Some students fall through the cracks of society . . . dropping out of the University, never to be heard from again. Some are suffering through unintended Covid-19 consequences because they are forced by the University shut-down to leave the cozy confines of a college town and return to their sometimes-shattered neighborhoods.
There, they negotiate with gangs for right of passage down streets and later negotiate with cops for the proof they are not in gangs. “I’m a college student” is their only “ace” card to play. I know that card.
These shattered students are one reason I protest and march and wear a “Black Lives Matter” tee shirt to the farmer’s market in my small White town, to my classes, and on sunny spring days. I identify. You might not.
When I ask my White American friends to protest, I’m not making an idle request. I’m asking you to help keep me alive. I flinch when tailed by a cop car in my small town; I feel a surge of adrenaline when I walk past a cop on a downtown street; I wince on the freeway when Highway Patrol officers ride my bumper. I guess most people would sweat when the cops are following you. I do because I have brown skin.
I haven’t been to war, but on rare occasions it feels like I live in a Civil War zone; and this time the good guys are losing. Some southerners feel the Civil War was not lost but rather is still raging.
Thus, seeing George Floyd, Walter Scott and Rayshard Brooks go down the way they did — in a public executions, part and parcel of what America has done to Black people for centuries — only adds to my high blood pressure. I want us to be done with this legacy. Enough is enough. Protests help.
White Altruism must start with a Calling. I’m Calling You — Help!

When I ask White people to join this fight, I want them to fight for the thousands of Black girls and boys and men and women who’ve had their futures deleted in an instant by a cop who was scared of Blackness.
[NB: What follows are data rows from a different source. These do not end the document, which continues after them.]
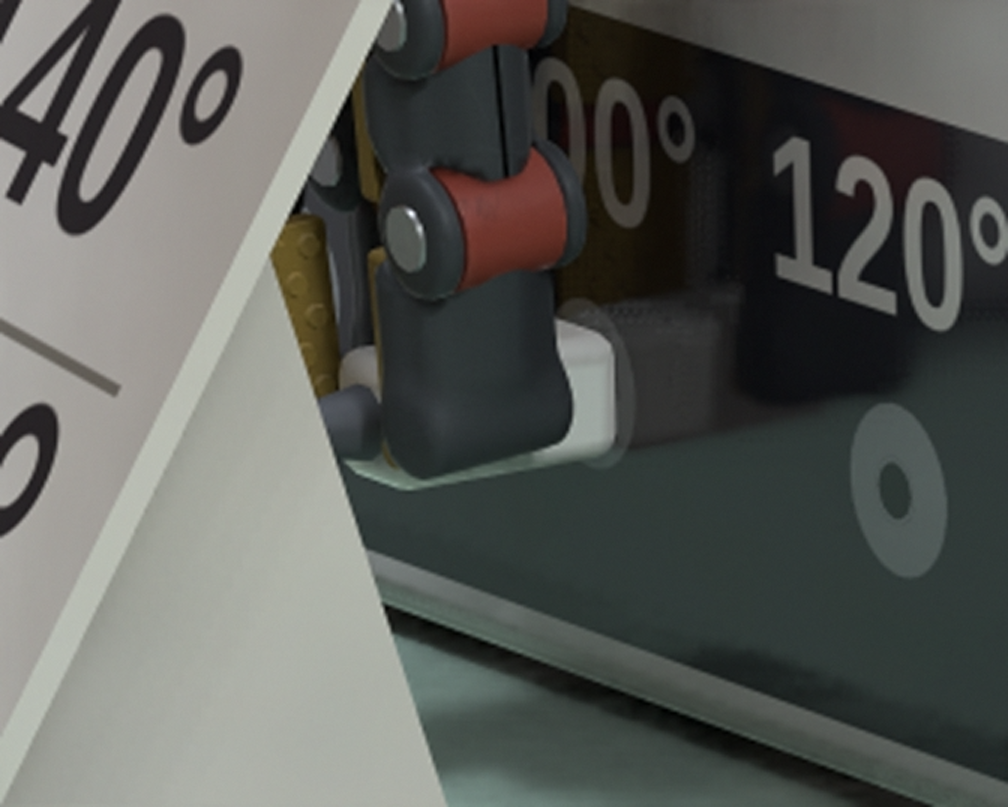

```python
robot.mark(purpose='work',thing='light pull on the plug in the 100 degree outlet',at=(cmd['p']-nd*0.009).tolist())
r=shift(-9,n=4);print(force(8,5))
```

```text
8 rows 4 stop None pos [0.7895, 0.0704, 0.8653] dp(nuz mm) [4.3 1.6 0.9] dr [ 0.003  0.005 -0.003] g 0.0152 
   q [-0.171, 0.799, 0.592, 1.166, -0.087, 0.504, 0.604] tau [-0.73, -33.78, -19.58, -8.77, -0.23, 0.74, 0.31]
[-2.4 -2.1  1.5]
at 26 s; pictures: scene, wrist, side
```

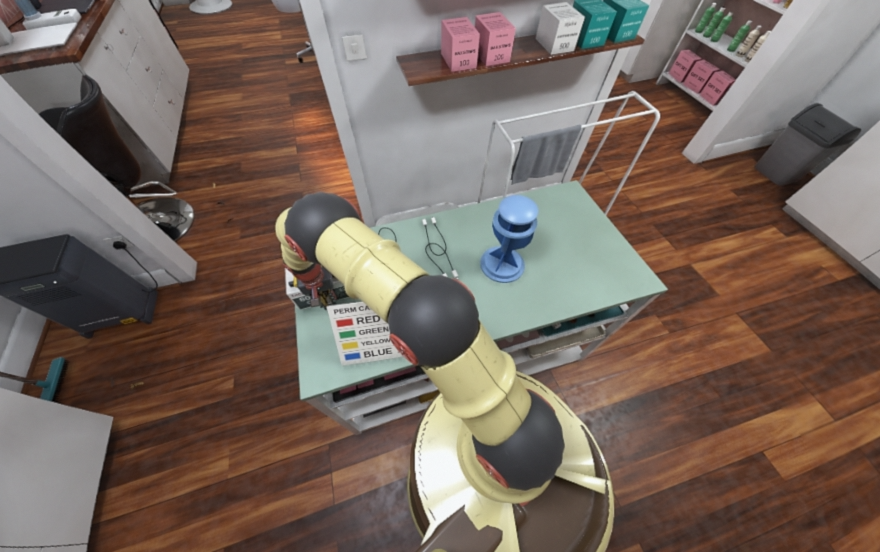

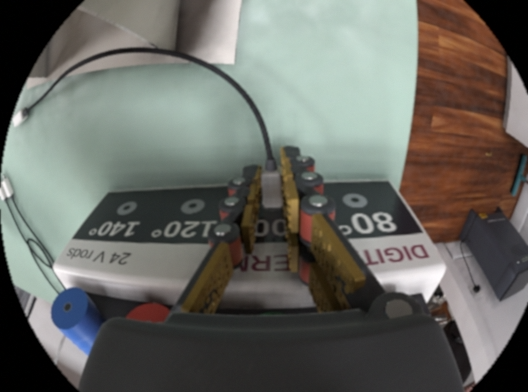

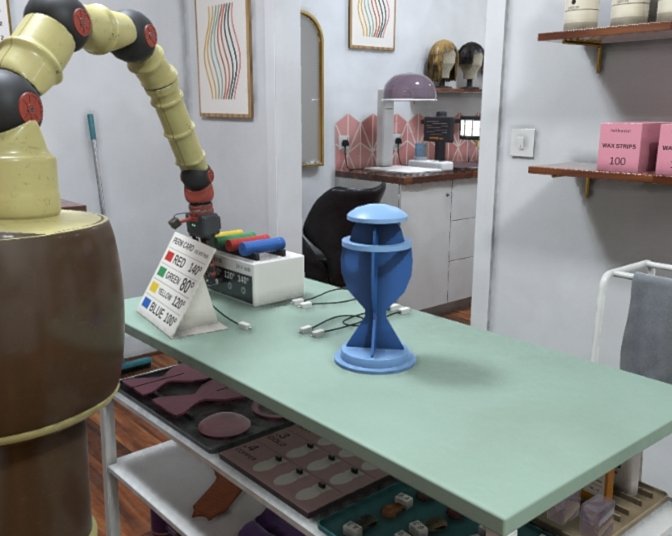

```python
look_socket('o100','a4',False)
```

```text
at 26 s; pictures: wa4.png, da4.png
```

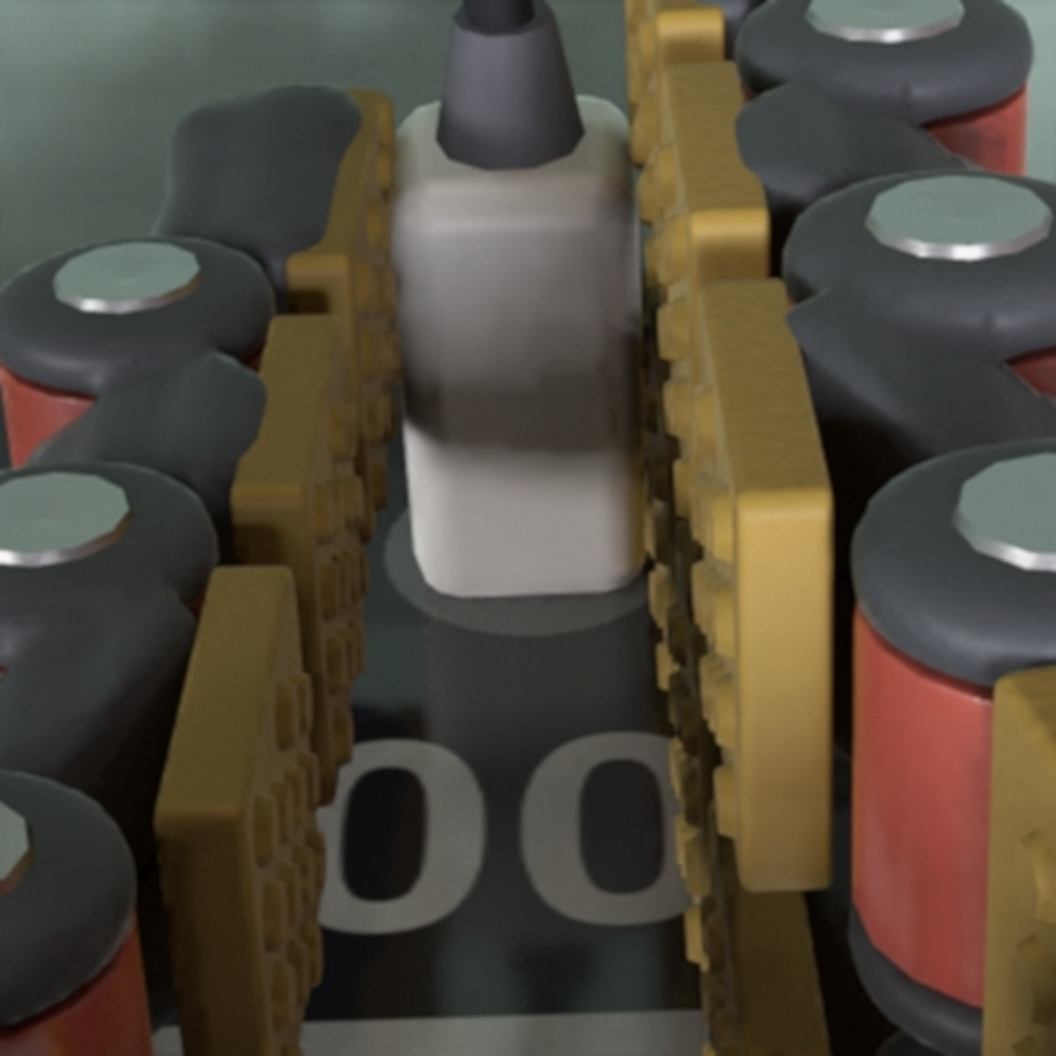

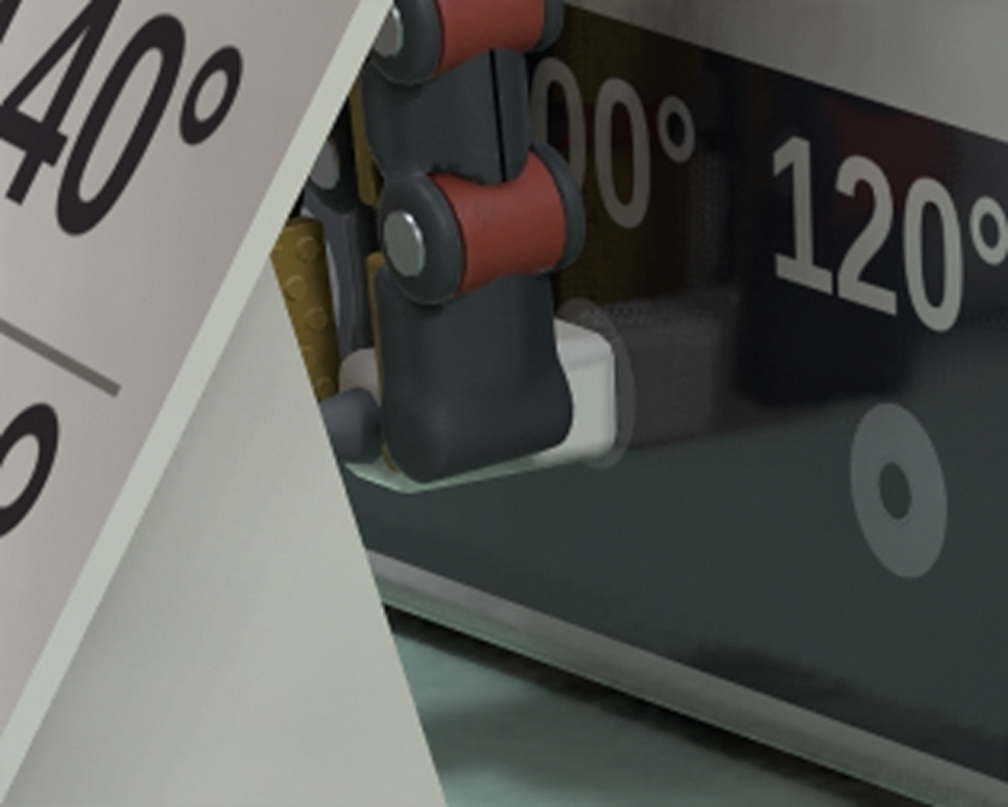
I know, Covid-19 is getting in the way. That’s real. So, if you protest, do so safely. If you aren’t up to protesting with us on the street, how about an alternative? What about fashioning a home-made Black Lives Matter tee-shirt, like many fashioned those Covid-19 masks to save us?
It would not hurt you to wear a BLM tee-shirt then post your photo to your friends.Or get groceries in your new shirt. Or make up your own shirt with your own ally-friendly slogan. I can guarantee you it is certainly a conversation starter.
You’ll find who amongst your friends might need a conversation to clear up some confusion. I welcome and treat those discussions gently. Okay, not all the time. But I never, ever yell names — and I suggest you not do that, either.
White people — good White people — are dying for engagement on these issues, and I oblige them. This can wear on a brotha, but my job is to educate. This is a 400-year-old marathon race for equality and peace.
For those White Americans who do accept my “double-dog dare” to wear a BLM shirt as an ally-in-training, I want you to know what you’ll be up against. I have inserted in my book — written before any of the 2020 murders — a summary of the vitriol thrown at football players who kneeled or otherwise supported BLM in the NFL.
Oh, and thank you for the late apology, NFL. Yes, you were wrong to condemn players for exercising their freedom of speech. As White people love to say: Don’t tread on us.
You will add your name to the growing mountain of great White folks who are re-writing the history books day-by-day in this country. We, along with the tens of thousands of Black protesters, are committed to making America awesome.
That BLM tee-shirt you are going to wear will momentarily let you know how Black folks feel when profiled. You’ll find out what it feels like to be watched and judged. And then you will have that moment . . . that moment when you say,
“I get it.”
You got this. If conservative republican Mitt Romney can march and protest and say, “Black Lives Matter,” then maybe you can find the courage, too. Prepare yourself for the possible hate and mass confusion.
But some will say, “Nice shirt.” They are justice allies, just like you.